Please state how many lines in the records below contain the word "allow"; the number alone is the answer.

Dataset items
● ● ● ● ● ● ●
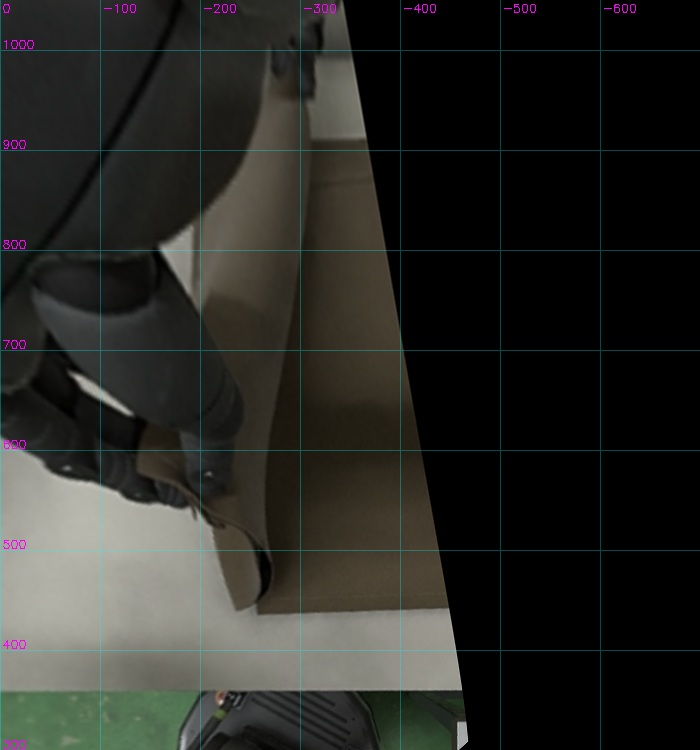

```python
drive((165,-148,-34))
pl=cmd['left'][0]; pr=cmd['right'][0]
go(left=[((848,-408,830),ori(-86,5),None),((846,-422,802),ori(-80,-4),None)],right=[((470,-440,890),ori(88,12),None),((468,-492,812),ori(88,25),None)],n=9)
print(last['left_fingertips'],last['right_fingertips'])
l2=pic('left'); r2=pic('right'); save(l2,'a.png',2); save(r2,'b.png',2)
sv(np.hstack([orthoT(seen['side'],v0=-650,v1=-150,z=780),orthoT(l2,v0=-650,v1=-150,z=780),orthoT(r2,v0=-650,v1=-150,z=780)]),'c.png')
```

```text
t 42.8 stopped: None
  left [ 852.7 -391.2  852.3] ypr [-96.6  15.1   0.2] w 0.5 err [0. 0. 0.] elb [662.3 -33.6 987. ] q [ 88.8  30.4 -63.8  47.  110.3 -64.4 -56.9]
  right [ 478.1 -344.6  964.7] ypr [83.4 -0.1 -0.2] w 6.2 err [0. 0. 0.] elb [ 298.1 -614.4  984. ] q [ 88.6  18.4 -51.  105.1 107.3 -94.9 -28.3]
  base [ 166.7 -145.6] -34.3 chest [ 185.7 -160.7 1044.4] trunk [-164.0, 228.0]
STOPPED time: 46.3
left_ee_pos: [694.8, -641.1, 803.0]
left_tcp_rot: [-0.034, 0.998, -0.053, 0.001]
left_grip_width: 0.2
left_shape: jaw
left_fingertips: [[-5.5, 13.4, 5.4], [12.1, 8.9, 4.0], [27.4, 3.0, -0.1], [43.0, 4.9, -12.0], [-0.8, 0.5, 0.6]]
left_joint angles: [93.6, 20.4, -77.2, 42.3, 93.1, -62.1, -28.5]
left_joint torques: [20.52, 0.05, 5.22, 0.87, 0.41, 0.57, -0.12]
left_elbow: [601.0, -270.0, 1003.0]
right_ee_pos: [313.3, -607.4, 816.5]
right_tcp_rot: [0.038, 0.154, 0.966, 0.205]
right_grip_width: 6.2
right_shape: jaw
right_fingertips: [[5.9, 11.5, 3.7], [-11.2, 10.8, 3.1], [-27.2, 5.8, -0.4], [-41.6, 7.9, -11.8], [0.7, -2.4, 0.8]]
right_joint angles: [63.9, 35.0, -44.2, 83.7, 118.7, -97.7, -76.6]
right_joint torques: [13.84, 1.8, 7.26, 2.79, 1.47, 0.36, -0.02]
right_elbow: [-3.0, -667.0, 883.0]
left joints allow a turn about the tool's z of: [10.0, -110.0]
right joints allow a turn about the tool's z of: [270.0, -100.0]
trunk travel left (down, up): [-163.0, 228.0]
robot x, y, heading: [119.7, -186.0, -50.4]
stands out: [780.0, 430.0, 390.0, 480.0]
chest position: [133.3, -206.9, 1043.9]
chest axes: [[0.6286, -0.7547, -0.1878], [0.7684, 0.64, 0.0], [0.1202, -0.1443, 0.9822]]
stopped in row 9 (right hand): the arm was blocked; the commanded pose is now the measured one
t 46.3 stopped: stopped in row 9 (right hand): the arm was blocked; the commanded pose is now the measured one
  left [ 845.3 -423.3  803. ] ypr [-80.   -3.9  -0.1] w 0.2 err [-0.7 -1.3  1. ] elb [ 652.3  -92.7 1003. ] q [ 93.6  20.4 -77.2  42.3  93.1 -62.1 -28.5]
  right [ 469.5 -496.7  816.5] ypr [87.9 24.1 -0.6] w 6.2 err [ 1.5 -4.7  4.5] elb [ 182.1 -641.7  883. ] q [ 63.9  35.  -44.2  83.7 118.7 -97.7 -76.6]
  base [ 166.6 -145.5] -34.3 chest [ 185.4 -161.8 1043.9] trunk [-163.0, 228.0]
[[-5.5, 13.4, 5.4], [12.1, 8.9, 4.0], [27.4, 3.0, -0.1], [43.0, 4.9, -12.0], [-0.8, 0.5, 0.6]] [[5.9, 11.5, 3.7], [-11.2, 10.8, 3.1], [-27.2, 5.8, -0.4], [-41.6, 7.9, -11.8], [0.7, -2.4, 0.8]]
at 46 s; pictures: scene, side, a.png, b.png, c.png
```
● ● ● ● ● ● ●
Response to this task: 2